Ryby – samo zdrowie!

Dietetycy namawiają nas do jedzenia ryb. Jednak my wciąż wolimy spożywać mięso innych zwierząt. Ale czy zdajemy sobie sprawę z tego jak wiele tracimy?
Mięso ryb jest przede wszystkim źródłem pełnowartościowego białka, które jest lekkostrawne i przyswajalne. Zawiera również liczne sole mineralne: fosfor, cynk, selen, jod, potas, wapń i magnez. Chude gatunki ryb są źródłem witamin z grupy B, tłuste (m.in.: makrela, sardynka, łosoś, tuńczyk, śledź, węgorz, halibut), są także dobrym źródłem witaminy D.
Czy wiesz, że…
Wystarczy zjeść 80 g łososia wędzonego, by dostarczyć organizmowi dzienną porcję kwasów omega-3.
Z punktu widzenia profilaktyki chorób układu krążenia, im tłustsze ryby morskie spożywamy, tym lepiej. Tłuszcz rybi jest korzystny dla zdrowia serca.

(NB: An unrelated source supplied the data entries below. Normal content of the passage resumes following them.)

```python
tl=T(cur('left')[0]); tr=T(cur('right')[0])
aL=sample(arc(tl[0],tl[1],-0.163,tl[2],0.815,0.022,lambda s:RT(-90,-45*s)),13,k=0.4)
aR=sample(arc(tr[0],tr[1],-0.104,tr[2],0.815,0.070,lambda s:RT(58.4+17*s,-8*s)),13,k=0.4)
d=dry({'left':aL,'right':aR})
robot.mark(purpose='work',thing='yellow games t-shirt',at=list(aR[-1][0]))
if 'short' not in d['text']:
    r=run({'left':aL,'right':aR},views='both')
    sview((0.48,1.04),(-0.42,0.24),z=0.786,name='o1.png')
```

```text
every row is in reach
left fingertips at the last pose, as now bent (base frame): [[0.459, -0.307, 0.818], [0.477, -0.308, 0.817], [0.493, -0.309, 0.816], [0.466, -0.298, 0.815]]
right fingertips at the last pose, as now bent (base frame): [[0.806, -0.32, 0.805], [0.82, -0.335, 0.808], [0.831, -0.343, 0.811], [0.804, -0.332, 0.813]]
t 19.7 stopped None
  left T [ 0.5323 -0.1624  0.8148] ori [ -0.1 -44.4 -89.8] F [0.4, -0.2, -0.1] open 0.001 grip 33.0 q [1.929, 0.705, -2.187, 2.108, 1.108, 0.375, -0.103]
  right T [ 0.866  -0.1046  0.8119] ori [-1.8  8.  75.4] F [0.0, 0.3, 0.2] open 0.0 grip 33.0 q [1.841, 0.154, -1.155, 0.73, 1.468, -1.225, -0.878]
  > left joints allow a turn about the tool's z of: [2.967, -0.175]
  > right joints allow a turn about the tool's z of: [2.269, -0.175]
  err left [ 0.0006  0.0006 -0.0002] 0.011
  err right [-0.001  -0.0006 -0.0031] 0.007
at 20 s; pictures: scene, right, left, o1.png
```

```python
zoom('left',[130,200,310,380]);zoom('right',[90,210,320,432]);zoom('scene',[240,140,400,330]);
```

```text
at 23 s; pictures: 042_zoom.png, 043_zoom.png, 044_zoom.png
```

Kwasy omega-3 mają działanie profilaktyczne w schorzeniach układu krążenia – zapobiegają chorobie niedokrwiennej serca i udarom mózgu, hamują rozwój blaszki miażdżycowej, mają działanie przeciwzakrzepowe i przeciwzapalne, redukują ciśnienie tętnicze i przeciwdziałają arytmii serca.
Obniżają one ciśnienie krwi, poziom cholesterolu i lipidów, rozszerzają też naczynia krwionośne, zapobiegają powstawaniu zakrzepów, zmniejszając ryzyko chorób serca i układu krążenia. Działają też przeciwzapalnie, łagodząc objawy reumatoidalnego zapalenia stawów.
Jedzenie ryb opóźnia także procesy starzenia się.
Ryby pieczone w folii, gotowane lub duszone są lekkostrawne, mają sporo łatwo przyswajalnego białka oraz witaminy rozpuszczalne w tłuszczach: A (poprawia kondycję skóry), D (wzmacnia kości i zęby), E (usuwa z organizmu szkodliwe wolne rodniki). Dlatego ryby warto podawać osobom w podeszłym wieku.
Czy wiesz, że…
Spożywanie przynajmniej dwóch rybnych posiłków tygodniowo, może w znacznym stopniu pomóc
w zapobieganiu chorobom sercowo-naczyniowym.
Chude ryby słodkowodne zwiększają poziom serotoniny (hormonu szczęścia), dzięki czemu działają antydepresyjnie. Mają też witaminy z grupy B, które wspomagają pracę układu nerwowego, poprawiają pamięć i koncentrację. Po ryby sięgaj, więc częściej jesienią i zimą, gdy dopada cię chandra.
Unikajmy ryb hodowlanych – np. popularnej pangi, która jest poławiana podczas wędrówki na tarło w rzekach Azji i wpuszczana do stojących wód. Tam jest niezdrowo karmiona, m.in. hormonami i mączką rybną by szybko przybierała na wadze.
Renata Gajewska, właścicielka Restauracji Pod Złotym Lwem
podobno łosoś nie jest taki zdrowy, bo hodują go na sztucznej karmie
Wszystko może być nie zdrowie od kurczaka po wołowinę. Jednak wyda mi się, że ryby tak czy siak są zdrowe, mimo tego, że zmienia się sposób ich karmienia.